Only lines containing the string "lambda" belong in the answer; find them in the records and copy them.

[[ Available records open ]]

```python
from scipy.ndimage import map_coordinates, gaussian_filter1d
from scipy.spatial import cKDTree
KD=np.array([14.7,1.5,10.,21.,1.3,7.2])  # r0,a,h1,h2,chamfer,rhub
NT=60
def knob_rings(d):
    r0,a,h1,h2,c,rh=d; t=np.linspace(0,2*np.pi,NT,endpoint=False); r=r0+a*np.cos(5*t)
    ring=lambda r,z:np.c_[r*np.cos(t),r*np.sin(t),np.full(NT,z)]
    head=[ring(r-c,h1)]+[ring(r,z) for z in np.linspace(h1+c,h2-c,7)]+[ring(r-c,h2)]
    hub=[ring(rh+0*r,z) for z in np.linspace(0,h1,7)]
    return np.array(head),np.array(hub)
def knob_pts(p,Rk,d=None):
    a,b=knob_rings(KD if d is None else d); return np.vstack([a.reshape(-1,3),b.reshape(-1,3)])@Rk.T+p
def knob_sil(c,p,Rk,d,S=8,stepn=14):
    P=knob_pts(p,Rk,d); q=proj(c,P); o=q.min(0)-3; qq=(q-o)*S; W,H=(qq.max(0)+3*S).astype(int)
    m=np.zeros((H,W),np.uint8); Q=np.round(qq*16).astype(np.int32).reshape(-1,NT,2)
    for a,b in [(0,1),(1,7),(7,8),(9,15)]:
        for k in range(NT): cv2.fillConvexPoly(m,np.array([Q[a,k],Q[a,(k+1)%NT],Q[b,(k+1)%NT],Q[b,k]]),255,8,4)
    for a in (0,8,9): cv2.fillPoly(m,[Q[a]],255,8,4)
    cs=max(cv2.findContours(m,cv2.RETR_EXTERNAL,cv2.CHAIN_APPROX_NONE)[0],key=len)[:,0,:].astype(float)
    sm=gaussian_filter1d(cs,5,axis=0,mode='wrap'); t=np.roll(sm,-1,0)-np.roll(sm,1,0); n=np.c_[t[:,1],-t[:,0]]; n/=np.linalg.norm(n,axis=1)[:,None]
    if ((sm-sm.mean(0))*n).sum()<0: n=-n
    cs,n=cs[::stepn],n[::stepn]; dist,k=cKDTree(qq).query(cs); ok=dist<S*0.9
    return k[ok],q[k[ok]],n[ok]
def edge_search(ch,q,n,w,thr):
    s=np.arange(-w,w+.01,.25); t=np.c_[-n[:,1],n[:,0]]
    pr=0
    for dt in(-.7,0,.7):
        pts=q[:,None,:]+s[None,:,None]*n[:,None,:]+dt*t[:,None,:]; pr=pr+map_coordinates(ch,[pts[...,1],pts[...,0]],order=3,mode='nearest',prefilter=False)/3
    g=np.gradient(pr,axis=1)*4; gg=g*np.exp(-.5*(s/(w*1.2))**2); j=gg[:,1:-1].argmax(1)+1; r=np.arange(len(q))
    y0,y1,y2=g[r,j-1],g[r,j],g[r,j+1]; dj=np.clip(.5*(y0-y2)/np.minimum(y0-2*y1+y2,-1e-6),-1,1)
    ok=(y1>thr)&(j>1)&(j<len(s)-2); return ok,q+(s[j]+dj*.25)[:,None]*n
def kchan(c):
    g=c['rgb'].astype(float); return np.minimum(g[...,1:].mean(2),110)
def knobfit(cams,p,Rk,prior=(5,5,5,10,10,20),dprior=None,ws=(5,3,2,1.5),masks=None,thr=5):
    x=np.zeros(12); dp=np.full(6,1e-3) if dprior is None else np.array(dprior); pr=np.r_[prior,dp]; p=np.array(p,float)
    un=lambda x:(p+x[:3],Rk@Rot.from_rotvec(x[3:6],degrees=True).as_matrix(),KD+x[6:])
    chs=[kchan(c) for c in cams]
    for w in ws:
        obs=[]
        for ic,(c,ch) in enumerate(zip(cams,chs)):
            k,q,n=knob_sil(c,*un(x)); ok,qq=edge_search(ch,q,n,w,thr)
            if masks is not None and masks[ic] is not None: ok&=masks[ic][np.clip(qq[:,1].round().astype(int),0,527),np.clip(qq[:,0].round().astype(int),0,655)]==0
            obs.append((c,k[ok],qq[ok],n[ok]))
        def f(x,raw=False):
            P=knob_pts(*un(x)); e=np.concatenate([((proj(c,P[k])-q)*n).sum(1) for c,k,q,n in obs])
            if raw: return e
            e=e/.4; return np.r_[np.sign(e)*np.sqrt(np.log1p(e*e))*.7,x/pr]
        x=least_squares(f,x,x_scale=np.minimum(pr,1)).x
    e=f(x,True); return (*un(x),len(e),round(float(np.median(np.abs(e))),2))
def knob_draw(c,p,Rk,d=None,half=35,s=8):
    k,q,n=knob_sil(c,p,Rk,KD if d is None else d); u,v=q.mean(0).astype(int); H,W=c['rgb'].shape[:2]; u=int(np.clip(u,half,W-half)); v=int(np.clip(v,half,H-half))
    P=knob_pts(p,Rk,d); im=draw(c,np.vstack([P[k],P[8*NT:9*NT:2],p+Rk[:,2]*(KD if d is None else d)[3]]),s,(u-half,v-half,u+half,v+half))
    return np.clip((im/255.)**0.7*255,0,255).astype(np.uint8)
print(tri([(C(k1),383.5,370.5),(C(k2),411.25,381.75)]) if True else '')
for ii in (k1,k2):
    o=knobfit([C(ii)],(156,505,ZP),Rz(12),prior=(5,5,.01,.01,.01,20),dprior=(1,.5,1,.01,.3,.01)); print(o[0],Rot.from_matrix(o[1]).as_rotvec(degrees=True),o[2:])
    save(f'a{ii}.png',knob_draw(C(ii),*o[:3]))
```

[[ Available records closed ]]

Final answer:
    ring=lambda r,z:np.c_[r*np.cos(t),r*np.sin(t),np.full(NT,z)]
    un=lambda x:(p+x[:3],Rk@Rot.from_rotvec(x[3:6],degrees=True).as_matrix(),KD+x[6:])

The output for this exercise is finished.